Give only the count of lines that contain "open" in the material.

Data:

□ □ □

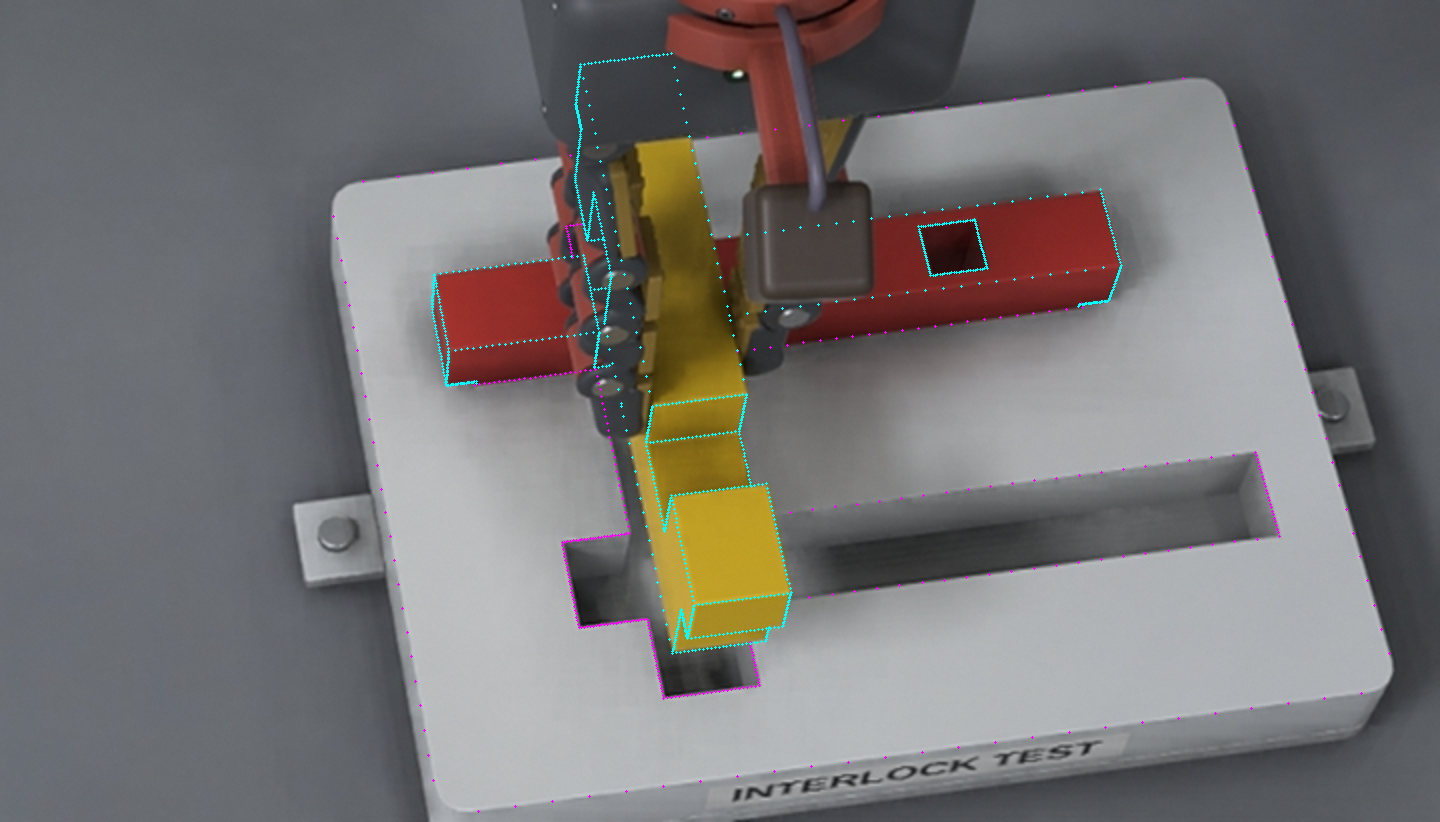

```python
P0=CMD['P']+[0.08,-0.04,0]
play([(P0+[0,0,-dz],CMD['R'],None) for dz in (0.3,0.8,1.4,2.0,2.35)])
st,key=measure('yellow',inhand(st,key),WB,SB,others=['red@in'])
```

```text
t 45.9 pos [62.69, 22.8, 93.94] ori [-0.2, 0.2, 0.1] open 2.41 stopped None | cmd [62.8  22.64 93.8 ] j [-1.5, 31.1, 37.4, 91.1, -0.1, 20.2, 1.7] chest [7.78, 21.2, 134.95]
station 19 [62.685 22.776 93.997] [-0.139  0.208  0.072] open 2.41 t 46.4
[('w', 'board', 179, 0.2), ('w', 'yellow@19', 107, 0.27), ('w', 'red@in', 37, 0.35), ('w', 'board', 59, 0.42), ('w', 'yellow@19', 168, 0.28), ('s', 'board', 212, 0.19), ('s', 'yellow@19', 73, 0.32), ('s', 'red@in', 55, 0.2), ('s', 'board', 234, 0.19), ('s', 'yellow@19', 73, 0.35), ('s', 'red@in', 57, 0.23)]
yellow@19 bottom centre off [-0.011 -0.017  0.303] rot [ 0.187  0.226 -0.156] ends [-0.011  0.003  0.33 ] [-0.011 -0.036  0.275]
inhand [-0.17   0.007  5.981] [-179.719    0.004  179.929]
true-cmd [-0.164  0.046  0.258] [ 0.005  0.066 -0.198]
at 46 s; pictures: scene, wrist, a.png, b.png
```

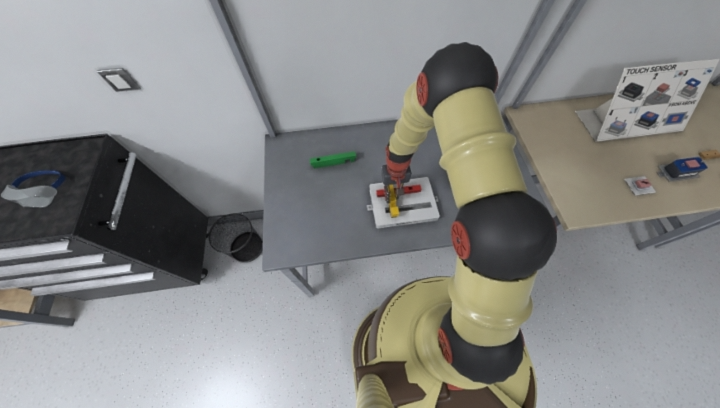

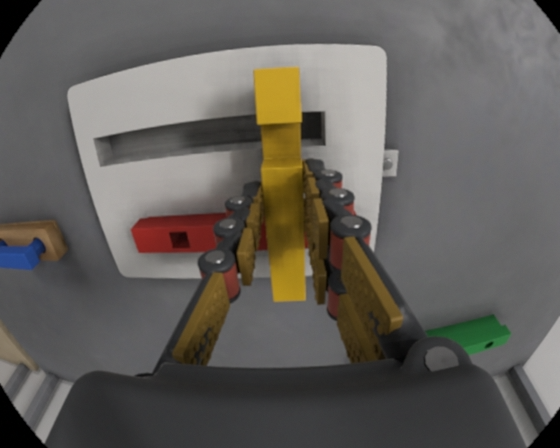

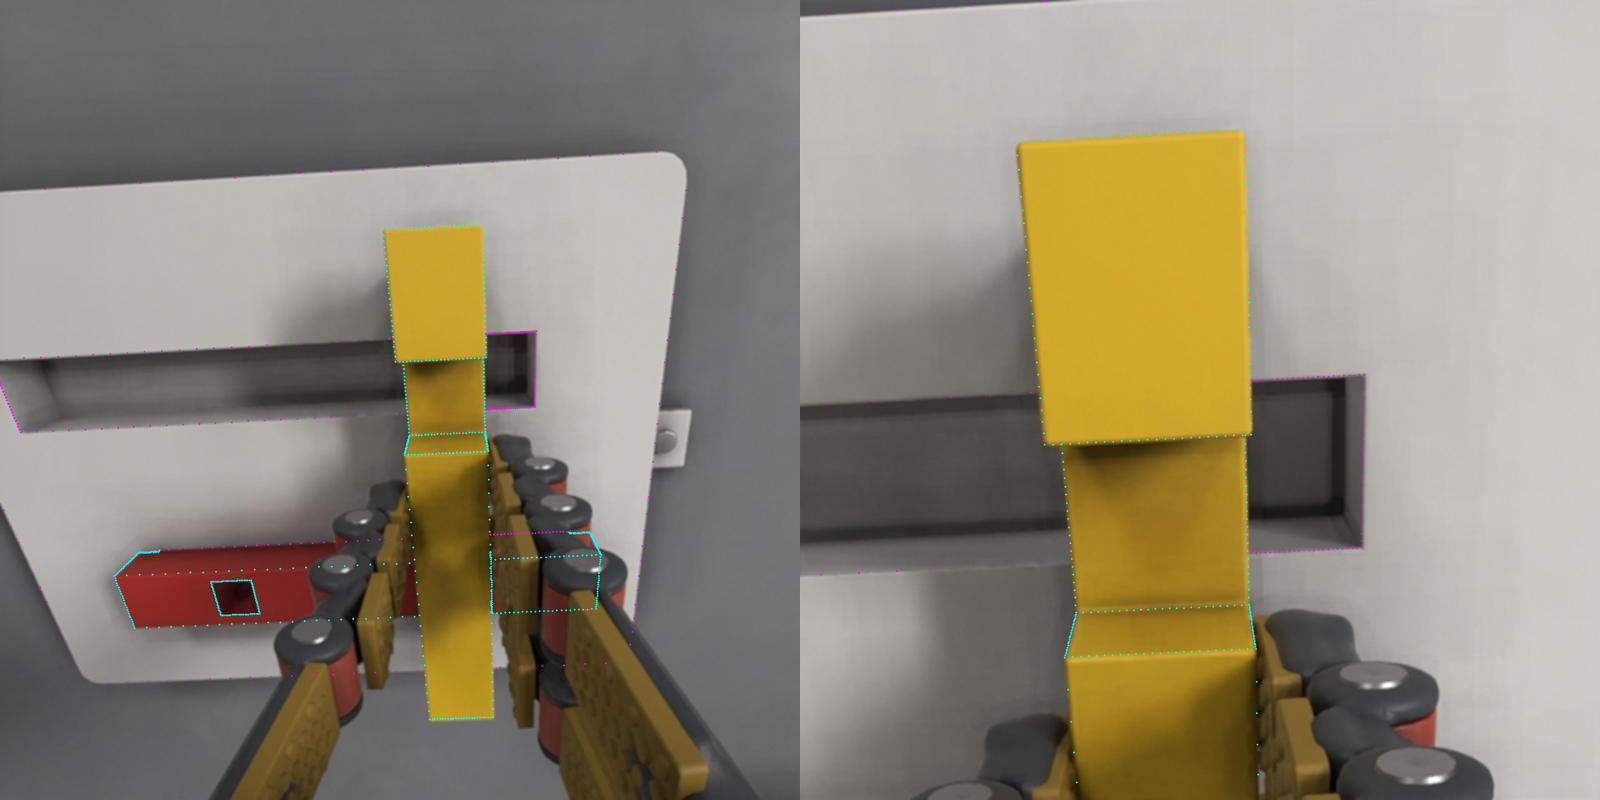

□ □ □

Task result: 2